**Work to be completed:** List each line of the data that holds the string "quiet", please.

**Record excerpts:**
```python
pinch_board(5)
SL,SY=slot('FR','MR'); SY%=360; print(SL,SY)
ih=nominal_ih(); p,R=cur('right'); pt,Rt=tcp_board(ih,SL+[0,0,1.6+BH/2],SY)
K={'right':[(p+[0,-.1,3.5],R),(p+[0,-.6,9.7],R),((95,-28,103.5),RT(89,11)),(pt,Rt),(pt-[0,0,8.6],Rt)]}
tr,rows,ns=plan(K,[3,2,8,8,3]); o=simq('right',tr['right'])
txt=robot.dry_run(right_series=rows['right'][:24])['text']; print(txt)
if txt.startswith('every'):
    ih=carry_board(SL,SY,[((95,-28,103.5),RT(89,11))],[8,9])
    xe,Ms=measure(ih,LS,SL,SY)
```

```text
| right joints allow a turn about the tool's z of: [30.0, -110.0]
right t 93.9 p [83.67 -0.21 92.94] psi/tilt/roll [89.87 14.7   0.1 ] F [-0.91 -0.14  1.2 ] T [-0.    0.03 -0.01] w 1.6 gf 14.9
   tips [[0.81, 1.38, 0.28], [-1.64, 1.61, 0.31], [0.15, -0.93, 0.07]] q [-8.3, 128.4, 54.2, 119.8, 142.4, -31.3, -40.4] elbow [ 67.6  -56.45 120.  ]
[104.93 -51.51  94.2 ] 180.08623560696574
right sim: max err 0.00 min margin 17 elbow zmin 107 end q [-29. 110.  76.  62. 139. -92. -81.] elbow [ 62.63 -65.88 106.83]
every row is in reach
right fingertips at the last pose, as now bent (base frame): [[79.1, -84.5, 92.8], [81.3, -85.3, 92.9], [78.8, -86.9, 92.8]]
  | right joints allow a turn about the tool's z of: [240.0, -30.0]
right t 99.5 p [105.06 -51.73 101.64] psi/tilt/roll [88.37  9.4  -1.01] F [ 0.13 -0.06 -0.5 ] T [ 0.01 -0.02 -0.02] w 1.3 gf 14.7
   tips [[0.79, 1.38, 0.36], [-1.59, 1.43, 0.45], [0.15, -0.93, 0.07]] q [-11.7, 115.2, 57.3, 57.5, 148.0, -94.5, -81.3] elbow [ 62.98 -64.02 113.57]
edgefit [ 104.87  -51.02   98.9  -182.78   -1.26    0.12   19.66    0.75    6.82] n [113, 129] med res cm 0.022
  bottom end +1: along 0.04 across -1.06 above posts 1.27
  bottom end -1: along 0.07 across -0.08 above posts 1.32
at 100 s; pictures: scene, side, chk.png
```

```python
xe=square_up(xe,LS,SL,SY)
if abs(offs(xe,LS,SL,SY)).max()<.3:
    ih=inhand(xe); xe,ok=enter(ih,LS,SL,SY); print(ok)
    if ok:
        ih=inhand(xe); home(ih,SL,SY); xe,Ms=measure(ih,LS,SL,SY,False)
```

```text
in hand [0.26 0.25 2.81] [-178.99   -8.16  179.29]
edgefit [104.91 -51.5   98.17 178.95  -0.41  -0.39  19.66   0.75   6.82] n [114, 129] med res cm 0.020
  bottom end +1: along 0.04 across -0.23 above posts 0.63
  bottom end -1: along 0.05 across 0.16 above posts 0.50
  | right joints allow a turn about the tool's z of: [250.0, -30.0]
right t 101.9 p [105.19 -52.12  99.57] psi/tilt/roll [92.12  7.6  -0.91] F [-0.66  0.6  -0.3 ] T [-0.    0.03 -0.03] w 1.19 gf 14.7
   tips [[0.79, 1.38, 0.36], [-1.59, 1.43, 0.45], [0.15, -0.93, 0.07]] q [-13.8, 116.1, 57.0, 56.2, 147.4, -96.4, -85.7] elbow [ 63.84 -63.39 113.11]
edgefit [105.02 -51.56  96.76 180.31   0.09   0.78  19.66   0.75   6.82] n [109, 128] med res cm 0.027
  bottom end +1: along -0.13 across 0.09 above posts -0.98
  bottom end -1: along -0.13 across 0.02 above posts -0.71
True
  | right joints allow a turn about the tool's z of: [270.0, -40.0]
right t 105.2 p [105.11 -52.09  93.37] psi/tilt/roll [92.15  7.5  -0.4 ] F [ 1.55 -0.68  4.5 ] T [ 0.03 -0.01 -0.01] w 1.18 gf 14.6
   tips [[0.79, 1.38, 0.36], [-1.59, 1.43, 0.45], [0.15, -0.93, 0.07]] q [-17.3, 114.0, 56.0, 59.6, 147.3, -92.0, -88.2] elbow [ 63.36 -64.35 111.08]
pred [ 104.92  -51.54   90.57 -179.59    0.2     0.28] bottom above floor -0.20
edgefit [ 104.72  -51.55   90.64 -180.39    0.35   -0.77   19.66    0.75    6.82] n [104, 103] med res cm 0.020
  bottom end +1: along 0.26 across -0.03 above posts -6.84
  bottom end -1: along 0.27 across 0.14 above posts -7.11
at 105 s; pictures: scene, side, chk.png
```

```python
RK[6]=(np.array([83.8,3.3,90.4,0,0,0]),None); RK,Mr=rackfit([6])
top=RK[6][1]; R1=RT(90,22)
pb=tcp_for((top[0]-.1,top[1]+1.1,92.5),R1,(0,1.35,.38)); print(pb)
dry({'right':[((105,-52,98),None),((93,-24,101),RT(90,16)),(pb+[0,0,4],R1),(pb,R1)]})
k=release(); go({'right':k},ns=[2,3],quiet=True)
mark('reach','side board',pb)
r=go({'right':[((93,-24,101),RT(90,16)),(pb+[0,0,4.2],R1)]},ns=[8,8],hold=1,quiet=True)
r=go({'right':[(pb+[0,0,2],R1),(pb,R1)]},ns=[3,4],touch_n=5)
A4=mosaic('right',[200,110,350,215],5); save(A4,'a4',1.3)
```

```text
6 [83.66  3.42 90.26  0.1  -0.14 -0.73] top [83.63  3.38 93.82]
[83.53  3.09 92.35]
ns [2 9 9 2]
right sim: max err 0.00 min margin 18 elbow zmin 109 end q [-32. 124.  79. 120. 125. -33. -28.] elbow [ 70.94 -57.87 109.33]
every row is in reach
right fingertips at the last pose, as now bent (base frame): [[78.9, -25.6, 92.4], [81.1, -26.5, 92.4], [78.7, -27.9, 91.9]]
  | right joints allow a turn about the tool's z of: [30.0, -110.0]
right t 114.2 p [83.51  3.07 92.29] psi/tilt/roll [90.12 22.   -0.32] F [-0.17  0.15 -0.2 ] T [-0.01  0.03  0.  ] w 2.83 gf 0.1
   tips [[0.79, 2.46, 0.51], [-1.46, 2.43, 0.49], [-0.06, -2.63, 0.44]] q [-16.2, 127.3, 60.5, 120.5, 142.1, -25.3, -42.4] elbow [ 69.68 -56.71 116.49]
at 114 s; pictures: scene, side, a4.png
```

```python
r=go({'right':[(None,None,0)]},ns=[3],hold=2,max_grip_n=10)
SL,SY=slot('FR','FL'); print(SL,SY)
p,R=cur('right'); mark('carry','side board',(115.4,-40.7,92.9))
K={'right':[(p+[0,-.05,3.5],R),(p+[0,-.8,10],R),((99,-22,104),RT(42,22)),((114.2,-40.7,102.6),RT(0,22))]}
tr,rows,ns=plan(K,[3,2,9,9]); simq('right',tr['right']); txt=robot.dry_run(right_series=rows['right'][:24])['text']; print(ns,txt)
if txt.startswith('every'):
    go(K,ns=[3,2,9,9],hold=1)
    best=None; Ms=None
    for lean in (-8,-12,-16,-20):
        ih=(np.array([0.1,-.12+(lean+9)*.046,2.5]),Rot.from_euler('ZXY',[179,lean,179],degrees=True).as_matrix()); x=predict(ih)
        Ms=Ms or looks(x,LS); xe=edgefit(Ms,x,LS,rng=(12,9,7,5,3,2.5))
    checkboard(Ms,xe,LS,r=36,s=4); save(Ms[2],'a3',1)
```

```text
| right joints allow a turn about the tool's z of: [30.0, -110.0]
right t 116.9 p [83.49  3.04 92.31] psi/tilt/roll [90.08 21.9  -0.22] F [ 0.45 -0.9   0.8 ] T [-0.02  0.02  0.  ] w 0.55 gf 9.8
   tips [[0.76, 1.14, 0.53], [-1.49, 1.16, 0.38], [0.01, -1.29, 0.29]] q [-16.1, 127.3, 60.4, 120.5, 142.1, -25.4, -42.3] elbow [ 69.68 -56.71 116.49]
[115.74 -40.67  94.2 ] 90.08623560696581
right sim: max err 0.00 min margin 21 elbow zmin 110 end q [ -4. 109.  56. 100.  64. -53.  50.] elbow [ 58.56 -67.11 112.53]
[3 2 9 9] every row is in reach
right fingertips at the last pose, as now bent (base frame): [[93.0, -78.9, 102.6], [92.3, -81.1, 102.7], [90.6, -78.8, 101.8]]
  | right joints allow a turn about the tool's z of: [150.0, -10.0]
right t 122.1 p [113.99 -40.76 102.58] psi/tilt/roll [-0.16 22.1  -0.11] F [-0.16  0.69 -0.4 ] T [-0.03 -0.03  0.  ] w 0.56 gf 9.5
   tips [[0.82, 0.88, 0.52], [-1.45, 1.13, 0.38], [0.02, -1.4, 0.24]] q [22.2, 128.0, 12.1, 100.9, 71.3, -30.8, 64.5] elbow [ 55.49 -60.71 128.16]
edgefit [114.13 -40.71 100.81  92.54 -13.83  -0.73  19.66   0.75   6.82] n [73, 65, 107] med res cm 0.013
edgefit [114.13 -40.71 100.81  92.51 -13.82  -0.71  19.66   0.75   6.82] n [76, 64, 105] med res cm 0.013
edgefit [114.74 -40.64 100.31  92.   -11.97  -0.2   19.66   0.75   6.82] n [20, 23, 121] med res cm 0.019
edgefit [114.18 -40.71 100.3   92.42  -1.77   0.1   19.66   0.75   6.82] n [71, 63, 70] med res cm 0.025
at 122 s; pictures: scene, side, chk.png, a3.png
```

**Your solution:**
k=release(); go({'right':k},ns=[2,3],quiet=True)
r=go({'right':[((93,-24,101),RT(90,16)),(pb+[0,0,4.2],R1)]},ns=[8,8],hold=1,quiet=True)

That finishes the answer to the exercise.